Geologic formation in the western United States

The Bluff Formation is a geological formation found in the Four Corners area. It was deposited in the late Jurassic Period.

==Description==
The Bluff Formation consists of massive wind-deposited (eolian) sandstone beds at its type location at Bluff, Utah. These cap the cliffs north of town and are 100-350 ft thick. Further to the southeast, the sandstone beds lack high-angle cross beds, being dominated instead by horizontal bed forms, and are overlain by mixed sandstone and shale beds of the Recapture Member. The Recapture Member has been variously assigned either to the overlying Morrison Formation or to the Bluff Formation.

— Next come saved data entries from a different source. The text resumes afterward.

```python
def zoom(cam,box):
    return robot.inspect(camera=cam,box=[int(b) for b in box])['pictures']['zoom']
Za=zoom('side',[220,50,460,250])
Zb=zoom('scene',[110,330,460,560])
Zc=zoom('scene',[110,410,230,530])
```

The Recapture Member is separated from the Salt Wash Member of the Morrison Formation by the regional J-5 unconformity.

==History of investigation==
The formation was first named as the Bluff Sandstone by A.A. Baker, C.H. Dane, and J.B. Reeside, Jr., in 1938. They assigned it to the lower Morrison Formation. J.W. Harshbarger, Charles Repenning, and J.H. Irwin promoted it to formation rank in 1957, but this was not universally accepted. Spencer G. Lucas advocated both for formation rank and for assigning the Recapture Member to the Bluff Sandstone. Steven M. Cather agreed with promotion of the Bluff Sandstone to formation rank but advocated leaving the Recapture Member with the Morrison Formation.